Masumiyet karinesinin hukuki ve ahlaki yönü

Masumiyet karinesinin hukuki ve ahlaki yönü



Masumiyet karinesidir.Herhangi bir uygar ülkenin ceza muhakemesi usul yasalarının temel ilkelerinden. Aynı zamanda, bu ilkenin yasal ve etik yönleri, şimdiye kadar hukuk teorisinde aktif şekilde tartışılmıştır.





Masumiyet karinesinin hukuki ve ahlaki yönü

















Masumiyet karinesi,Rus ceza usul hukuku temel ilkedir.
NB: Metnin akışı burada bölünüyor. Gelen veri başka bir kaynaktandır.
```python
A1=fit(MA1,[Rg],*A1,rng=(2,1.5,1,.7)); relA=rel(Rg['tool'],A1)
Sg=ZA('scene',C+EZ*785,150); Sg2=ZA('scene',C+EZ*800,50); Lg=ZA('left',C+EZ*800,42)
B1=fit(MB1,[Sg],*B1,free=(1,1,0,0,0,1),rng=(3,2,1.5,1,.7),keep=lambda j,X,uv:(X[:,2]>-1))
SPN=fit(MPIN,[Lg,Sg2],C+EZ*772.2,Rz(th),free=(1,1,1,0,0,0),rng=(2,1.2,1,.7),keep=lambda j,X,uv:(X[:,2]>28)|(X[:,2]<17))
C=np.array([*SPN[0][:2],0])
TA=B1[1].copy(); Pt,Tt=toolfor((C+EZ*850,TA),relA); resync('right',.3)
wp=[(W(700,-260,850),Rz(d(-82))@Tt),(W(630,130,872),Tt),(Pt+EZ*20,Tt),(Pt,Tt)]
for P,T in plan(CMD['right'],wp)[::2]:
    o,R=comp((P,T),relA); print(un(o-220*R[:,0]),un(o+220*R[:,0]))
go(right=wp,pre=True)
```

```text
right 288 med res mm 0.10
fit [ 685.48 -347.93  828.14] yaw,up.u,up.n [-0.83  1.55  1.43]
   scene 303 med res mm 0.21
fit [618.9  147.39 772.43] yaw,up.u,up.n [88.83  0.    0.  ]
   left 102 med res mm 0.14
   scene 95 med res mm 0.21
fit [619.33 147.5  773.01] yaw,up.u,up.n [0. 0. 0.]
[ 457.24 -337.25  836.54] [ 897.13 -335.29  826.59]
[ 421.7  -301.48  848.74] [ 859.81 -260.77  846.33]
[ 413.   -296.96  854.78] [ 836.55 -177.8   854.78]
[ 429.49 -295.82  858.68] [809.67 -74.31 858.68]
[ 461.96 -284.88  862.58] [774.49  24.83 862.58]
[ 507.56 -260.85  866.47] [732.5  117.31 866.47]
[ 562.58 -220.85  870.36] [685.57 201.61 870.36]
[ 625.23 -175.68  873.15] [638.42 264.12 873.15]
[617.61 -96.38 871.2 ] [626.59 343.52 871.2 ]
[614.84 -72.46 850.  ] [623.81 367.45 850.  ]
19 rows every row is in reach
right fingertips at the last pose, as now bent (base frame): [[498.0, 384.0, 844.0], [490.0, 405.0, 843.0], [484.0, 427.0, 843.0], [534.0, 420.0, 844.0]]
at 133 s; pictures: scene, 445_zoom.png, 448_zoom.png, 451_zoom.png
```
Hiç kimse suçlu bulunursa gibi zamana kadar suç işlemekten suçlu kabul edilebilir olduğunu ilan, yürürlüğe mahkeme kararını girmiştir. Onun temsilcisi Şüpheli veya sanığın suçluluğunu kanıtlamak zorundadır içinden böyle bir kural, bu devlet olduğu ceza hukuku, karakteristik olduğu unutulmamalıdır. Aksi kanununda belirtilen sürece o suçsuzluğunu kanıtlama aktivite göstermemiştir kadar sivil ilişkilerinde varsayılan davalı, zamanından önce suçlu olacaktır.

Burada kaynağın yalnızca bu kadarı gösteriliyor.